Le 10 décembre 59, cet héritier des Appius s'assit au banc des magistrats plébéiens. Suivant l'usage, le trésor public fit les frais de la popularité du nouveau tribun ; une loi frumentaire supprima le prix modique payé par les pauvres pour le blé que fournissaient les greniers publics. Une seconde loi défendit à tout magistrat de rompre les comices sous prétexte qu'il observait le ciel, afin qu'un autre ne fut pas tenté de renouveler l'étrange opposition de Bibulus. Une troisième loi rétablit les anciennes corporations que le sénat avait récemment supprimées (en 64 ?), et dont le tribun espérait se faire un instrument ; enfin il diminua les droits de la censure qui avait été si souvent une arme de guerre dans les mains de l'aristocratie. Pour qu'un nom fût rayé de la liste du sénat et de l'ordre équestre, il fallut à l'avenir une accusation formelle, une instruction, la défense des accusés, présentée en personne ou par avocat, enfin l'accord des deux censeurs à prononcer une condamnation. C'était substituer un procès avec des formes régulières à une sentence sans débat contradictoire, et puisque l'esprit de parti avait remplacé dans le sénat le véritable esprit de gouvernement, la mesure était bonne. On se souvient que les principaux complices de Catilina étaient des sénateurs et des chevaliers dégradés par les censeurs ; il se peut que plusieurs aient été jetés dans l'opposition, et de là dans le complot, par une flétrissure inique.

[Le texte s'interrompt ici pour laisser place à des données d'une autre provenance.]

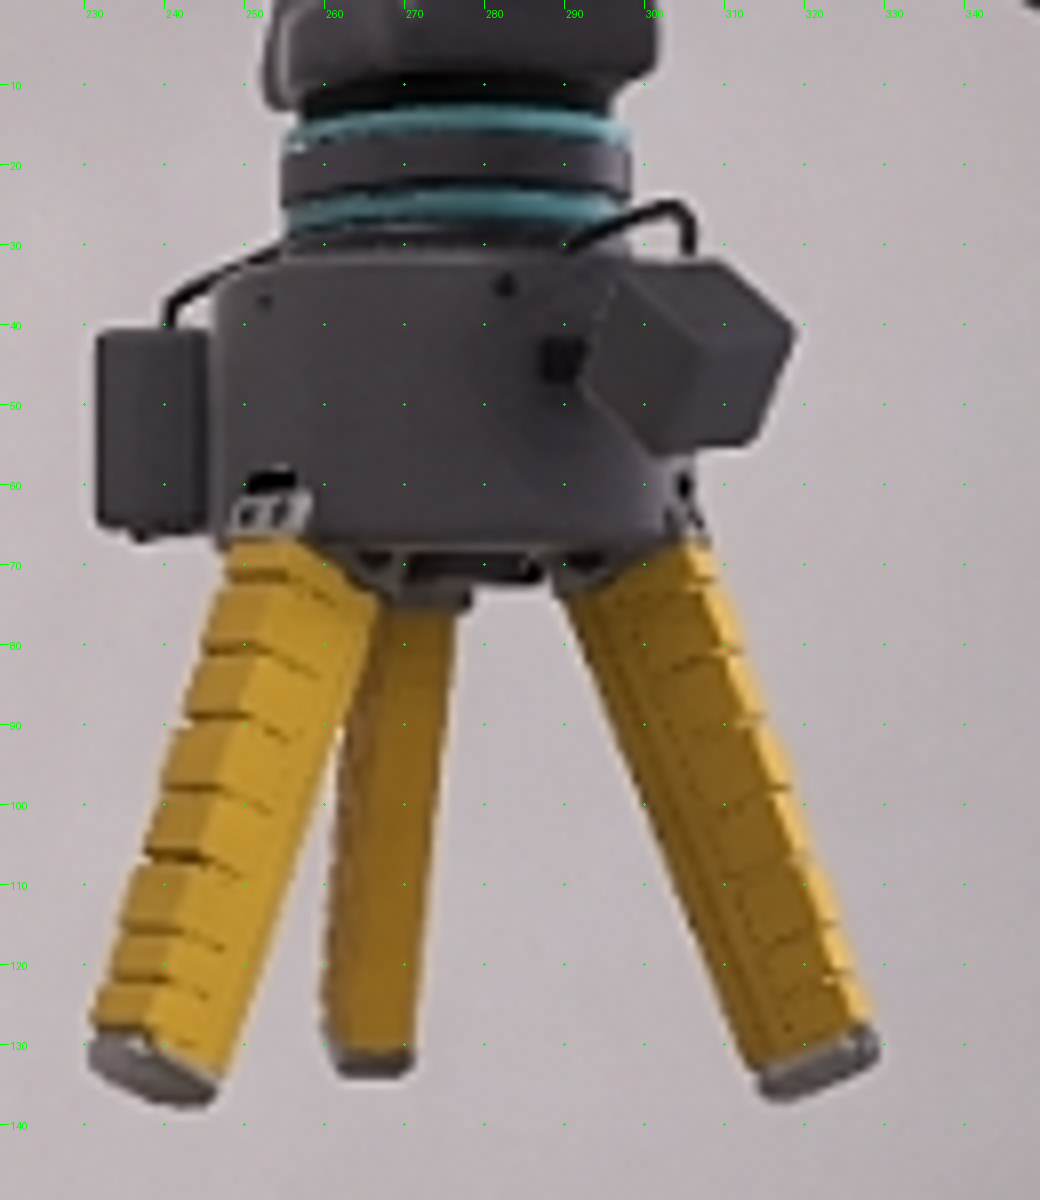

Tous ces préliminaires n'avaient qu'un but, rendre le tribun maître du champ de bataille où allait se vider la véritable question, l'exil des chefs du parti aristocratique. Il commença par Cicéron et proposa cette loi : On interdira le feu et l'eau à quiconque aura fait mourir un citoyen sans jugement. Cicéron était couvert par un sénatus-consulte, et en livrant Lentulus aux bourreaux, il n'avait fait qu'exécuter un ordre du sénat. Mais dans ces temps malheureux les lois n'avaient de force que celle qu'elles empruntaient à l'homme ou au parti dont elles étaient l'ouvrage. Cicéron ne songea pas même à produire ces décrets pour sa défense ; il prit des vêtements de deuil ; il implora l'assistance des triumvirs, des consuls ; nombre de chevaliers et de sénateurs supplièrent le peuple de conserver celui que le peuple avait nommé Père de la patrie. Tout fut inutile. Avant qu'on allât aux voix, Cicéron sortit de la ville. Il espérait désarmer ses ennemis par cet exil volontaire et prévenir une condamnation ; mais le lendemain Clodius fit porter la sentence : Cicéron ne devait pas s'approcher de Rome de plus de quatre cents milles (avril 54). Au moment du départ, il avait fait porter au Capitole sa plus belle statue de Minerve et l'y avait consacrée dans le temple de Jupiter avec cette inscription : A Minerve, gardienne de la cité, phulakida. Etait-ce un reste de dévotion qui lui revenait dans le malheur ? Ou n'était-ce pas plutôt une inoffensive vengeance pour rappeler aux romains que la sage déesse lui avait inspiré la résolution qu'ils condamnaient à cette heure et qui, cinq années auparavant, les avait sauvés ? C'est le premier motif qu'il donne, mais sa constante préoccupation de lui-même et du fameux consulat engage à croire au second.

Cicéron était victime du coup d'Etat accompli en 63 par les sénateurs, et la loi qui le frappait avait ce caractère rétroactif que la politique honnête réprouve, mais qui ne déplaît pas toujours aux factions. Le second des Gracques en avait donné l'exemple et il avait commencé l'ère des révolutions ; Pompée imitera Clodius, et sa loi sera une des causes de la guerre civile.

Caton ne donnait prise à aucune accusation. Mais Clodius lui fit ordonner par le peuple d'aller réduire Chypre en province, et de rapporter les trésors du roi de cette île. Afin de prolonger cet exil, il ajouta à la mission de Chypre celle de se rendre au fond de la Thrace pour rétablir les bannis de Byzance. Caton obéit ; maintenant César pouvait partir.